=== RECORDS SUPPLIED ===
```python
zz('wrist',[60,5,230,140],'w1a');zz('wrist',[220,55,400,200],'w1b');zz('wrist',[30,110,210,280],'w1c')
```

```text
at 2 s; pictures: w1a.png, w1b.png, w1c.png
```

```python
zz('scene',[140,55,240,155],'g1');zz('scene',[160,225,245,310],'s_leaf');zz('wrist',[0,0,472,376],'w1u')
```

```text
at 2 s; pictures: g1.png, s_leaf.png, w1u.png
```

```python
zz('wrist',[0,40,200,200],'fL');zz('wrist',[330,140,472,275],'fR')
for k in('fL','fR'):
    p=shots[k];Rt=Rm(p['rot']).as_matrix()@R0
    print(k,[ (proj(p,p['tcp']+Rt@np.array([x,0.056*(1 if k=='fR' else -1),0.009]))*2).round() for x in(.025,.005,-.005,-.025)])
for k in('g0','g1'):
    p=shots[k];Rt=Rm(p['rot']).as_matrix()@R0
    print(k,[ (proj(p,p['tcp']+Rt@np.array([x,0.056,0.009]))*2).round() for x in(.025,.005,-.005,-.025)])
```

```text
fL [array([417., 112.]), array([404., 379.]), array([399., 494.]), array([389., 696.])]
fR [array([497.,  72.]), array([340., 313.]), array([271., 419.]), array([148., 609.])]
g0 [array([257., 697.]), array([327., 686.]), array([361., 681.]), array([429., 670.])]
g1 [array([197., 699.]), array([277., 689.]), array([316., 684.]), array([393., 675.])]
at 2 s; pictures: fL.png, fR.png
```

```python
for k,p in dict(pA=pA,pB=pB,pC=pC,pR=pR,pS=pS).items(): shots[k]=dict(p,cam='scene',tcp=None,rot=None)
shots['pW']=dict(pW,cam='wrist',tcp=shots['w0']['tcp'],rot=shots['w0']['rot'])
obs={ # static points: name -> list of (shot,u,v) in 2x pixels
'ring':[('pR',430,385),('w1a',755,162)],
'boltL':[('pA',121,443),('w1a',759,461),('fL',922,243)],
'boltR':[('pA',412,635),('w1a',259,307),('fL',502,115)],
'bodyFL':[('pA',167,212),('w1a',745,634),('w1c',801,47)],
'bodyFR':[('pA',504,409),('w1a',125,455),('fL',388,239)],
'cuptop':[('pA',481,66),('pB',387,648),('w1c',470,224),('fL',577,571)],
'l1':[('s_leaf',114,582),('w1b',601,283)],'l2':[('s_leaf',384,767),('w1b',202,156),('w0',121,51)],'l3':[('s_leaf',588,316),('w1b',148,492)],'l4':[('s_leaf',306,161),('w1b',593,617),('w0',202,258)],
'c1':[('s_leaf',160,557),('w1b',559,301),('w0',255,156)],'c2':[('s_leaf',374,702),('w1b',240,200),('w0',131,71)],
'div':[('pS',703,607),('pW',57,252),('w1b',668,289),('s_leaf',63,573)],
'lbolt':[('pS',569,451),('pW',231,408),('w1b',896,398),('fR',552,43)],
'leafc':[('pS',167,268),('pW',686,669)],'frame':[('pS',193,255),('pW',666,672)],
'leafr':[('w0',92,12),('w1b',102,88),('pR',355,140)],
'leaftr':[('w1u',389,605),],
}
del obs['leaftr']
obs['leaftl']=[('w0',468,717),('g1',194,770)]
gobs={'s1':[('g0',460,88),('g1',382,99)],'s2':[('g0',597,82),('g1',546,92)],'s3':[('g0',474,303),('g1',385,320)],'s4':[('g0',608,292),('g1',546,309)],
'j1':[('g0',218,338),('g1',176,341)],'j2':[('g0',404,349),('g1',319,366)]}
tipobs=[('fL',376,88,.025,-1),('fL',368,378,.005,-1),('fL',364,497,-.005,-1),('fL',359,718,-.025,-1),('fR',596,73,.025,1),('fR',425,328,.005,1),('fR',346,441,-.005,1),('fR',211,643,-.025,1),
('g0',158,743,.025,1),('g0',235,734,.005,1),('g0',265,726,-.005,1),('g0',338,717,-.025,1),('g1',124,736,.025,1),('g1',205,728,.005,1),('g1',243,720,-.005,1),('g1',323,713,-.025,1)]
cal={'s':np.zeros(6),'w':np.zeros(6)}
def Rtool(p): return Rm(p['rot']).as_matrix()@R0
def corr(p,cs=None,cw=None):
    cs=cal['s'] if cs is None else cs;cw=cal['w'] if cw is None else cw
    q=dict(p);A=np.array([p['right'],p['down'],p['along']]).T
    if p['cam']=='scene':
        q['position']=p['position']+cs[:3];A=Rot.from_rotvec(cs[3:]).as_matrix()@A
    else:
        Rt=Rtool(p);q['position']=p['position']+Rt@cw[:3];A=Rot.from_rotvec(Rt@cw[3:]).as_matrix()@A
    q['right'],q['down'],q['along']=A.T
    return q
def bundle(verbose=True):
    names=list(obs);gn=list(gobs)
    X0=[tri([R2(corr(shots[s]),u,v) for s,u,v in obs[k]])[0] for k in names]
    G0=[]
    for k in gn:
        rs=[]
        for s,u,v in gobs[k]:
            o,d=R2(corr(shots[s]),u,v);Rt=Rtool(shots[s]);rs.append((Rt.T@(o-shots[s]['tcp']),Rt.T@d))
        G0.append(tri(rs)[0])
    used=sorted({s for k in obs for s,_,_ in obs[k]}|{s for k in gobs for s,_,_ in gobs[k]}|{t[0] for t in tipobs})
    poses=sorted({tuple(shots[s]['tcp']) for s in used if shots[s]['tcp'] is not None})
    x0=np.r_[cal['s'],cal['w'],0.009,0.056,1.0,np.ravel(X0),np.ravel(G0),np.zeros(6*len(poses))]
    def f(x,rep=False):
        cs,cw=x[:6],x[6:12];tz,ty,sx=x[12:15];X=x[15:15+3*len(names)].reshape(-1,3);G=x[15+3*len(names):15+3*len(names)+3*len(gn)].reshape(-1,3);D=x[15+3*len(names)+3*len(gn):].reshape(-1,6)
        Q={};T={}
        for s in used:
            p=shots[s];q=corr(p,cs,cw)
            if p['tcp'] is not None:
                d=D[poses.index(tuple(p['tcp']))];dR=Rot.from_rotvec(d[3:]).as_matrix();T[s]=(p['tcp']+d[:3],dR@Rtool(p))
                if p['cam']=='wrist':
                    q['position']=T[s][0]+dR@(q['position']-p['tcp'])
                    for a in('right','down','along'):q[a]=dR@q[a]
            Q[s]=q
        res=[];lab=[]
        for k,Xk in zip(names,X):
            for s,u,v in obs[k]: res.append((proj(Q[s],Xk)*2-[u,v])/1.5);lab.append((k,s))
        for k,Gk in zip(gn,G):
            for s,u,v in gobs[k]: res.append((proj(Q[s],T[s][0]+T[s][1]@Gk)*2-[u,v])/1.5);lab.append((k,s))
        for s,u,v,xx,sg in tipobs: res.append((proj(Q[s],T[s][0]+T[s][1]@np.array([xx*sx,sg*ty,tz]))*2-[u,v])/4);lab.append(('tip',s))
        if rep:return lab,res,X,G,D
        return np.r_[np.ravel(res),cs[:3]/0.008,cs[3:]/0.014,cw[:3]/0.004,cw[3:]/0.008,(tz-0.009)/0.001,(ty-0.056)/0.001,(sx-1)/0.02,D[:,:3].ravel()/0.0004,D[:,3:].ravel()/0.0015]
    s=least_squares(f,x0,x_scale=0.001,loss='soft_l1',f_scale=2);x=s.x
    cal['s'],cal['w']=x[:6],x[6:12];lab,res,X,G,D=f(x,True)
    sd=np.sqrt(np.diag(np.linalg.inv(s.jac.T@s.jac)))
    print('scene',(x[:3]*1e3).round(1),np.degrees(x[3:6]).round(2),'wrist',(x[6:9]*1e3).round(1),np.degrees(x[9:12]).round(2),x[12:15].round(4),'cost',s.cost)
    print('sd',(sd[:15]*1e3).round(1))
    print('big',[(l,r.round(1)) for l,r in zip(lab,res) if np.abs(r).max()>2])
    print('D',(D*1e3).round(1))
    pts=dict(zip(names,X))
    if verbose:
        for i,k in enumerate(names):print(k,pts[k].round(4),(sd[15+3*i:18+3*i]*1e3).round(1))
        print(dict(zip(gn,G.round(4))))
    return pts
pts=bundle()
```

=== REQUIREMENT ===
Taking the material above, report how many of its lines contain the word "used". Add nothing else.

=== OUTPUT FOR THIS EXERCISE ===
3